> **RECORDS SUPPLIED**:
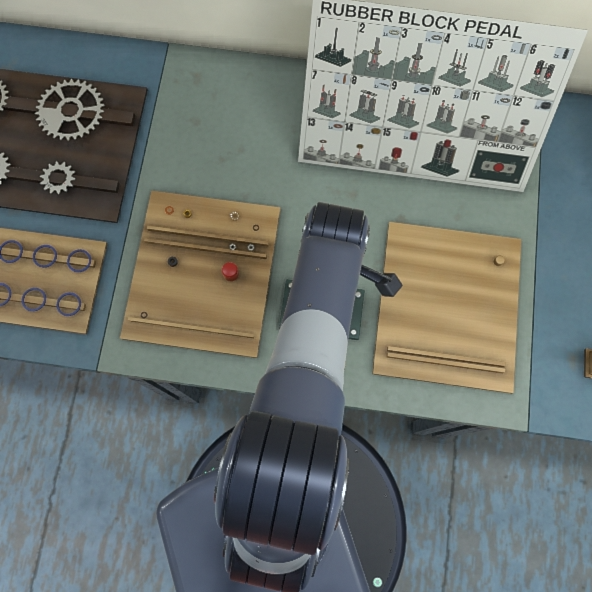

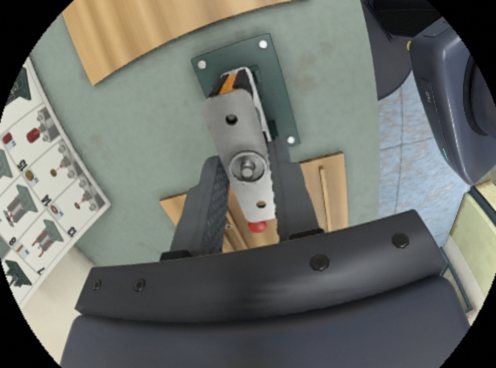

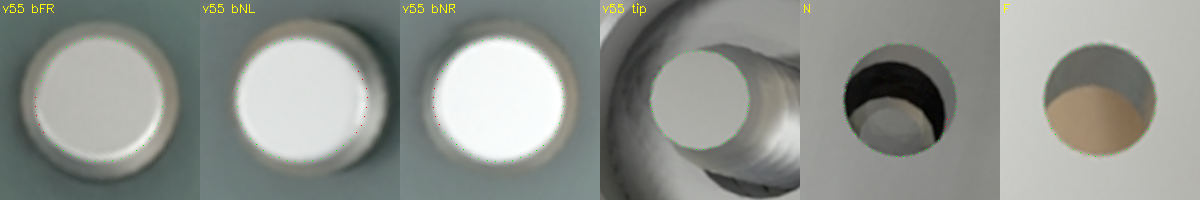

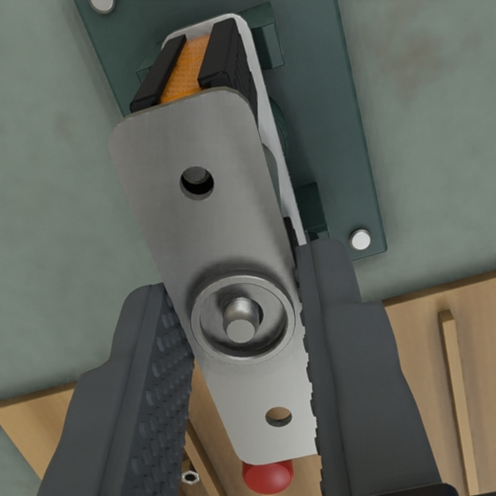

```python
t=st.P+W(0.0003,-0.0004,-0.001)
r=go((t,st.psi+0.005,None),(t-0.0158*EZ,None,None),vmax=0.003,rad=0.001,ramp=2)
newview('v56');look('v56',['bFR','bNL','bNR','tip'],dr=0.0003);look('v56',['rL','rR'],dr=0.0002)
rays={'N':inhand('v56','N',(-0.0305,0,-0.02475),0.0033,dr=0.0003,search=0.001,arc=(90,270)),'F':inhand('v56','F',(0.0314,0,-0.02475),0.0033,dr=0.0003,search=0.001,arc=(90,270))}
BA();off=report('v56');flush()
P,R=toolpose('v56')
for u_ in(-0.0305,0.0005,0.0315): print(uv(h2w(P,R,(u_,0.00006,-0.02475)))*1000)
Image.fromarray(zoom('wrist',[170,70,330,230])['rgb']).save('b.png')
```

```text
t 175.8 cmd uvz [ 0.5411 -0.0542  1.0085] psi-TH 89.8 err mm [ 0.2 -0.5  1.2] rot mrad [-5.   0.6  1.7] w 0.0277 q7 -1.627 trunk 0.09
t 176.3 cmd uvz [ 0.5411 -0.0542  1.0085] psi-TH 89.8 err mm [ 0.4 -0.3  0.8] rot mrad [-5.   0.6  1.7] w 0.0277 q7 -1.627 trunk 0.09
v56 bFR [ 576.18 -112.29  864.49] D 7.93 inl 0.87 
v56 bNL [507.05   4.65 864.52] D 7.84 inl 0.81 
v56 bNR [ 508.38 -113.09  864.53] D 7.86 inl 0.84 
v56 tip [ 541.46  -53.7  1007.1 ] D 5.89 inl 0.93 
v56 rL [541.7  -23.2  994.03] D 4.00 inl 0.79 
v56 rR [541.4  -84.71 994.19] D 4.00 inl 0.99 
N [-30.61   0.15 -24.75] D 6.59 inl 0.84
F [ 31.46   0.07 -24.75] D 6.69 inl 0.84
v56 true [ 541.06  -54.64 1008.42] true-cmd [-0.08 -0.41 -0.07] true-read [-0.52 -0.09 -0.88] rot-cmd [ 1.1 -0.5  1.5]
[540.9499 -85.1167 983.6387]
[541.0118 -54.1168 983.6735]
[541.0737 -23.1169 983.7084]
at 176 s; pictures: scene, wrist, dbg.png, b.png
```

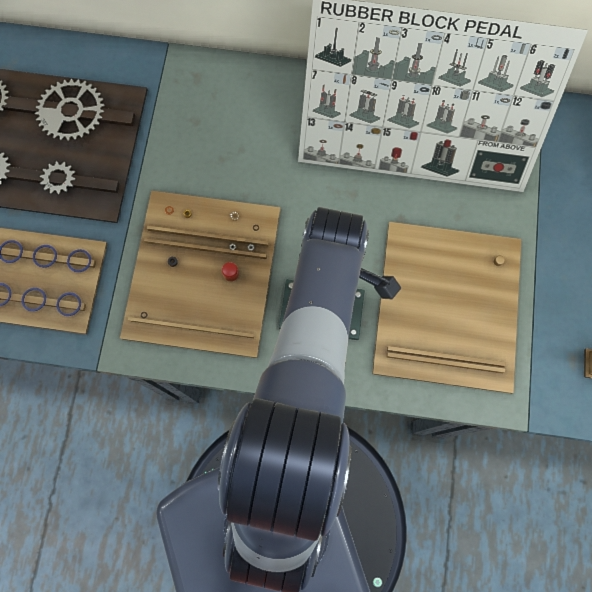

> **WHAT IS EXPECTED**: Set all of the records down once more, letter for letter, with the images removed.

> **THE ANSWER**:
```python
t=st.P+W(0.0003,-0.0004,-0.001)
r=go((t,st.psi+0.005,None),(t-0.0158*EZ,None,None),vmax=0.003,rad=0.001,ramp=2)
newview('v56');look('v56',['bFR','bNL','bNR','tip'],dr=0.0003);look('v56',['rL','rR'],dr=0.0002)
rays={'N':inhand('v56','N',(-0.0305,0,-0.02475),0.0033,dr=0.0003,search=0.001,arc=(90,270)),'F':inhand('v56','F',(0.0314,0,-0.02475),0.0033,dr=0.0003,search=0.001,arc=(90,270))}
BA();off=report('v56');flush()
P,R=toolpose('v56')
for u_ in(-0.0305,0.0005,0.0315): print(uv(h2w(P,R,(u_,0.00006,-0.02475)))*1000)
Image.fromarray(zoom('wrist',[170,70,330,230])['rgb']).save('b.png')
```

```text
t 175.8 cmd uvz [ 0.5411 -0.0542  1.0085] psi-TH 89.8 err mm [ 0.2 -0.5  1.2] rot mrad [-5.   0.6  1.7] w 0.0277 q7 -1.627 trunk 0.09
t 176.3 cmd uvz [ 0.5411 -0.0542  1.0085] psi-TH 89.8 err mm [ 0.4 -0.3  0.8] rot mrad [-5.   0.6  1.7] w 0.0277 q7 -1.627 trunk 0.09
v56 bFR [ 576.18 -112.29  864.49] D 7.93 inl 0.87 
v56 bNL [507.05   4.65 864.52] D 7.84 inl 0.81 
v56 bNR [ 508.38 -113.09  864.53] D 7.86 inl 0.84 
v56 tip [ 541.46  -53.7  1007.1 ] D 5.89 inl 0.93 
v56 rL [541.7  -23.2  994.03] D 4.00 inl 0.79 
v56 rR [541.4  -84.71 994.19] D 4.00 inl 0.99 
N [-30.61   0.15 -24.75] D 6.59 inl 0.84
F [ 31.46   0.07 -24.75] D 6.69 inl 0.84
v56 true [ 541.06  -54.64 1008.42] true-cmd [-0.08 -0.41 -0.07] true-read [-0.52 -0.09 -0.88] rot-cmd [ 1.1 -0.5  1.5]
[540.9499 -85.1167 983.6387]
[541.0118 -54.1168 983.6735]
[541.0737 -23.1169 983.7084]
at 176 s; pictures: scene, wrist, dbg.png, b.png
```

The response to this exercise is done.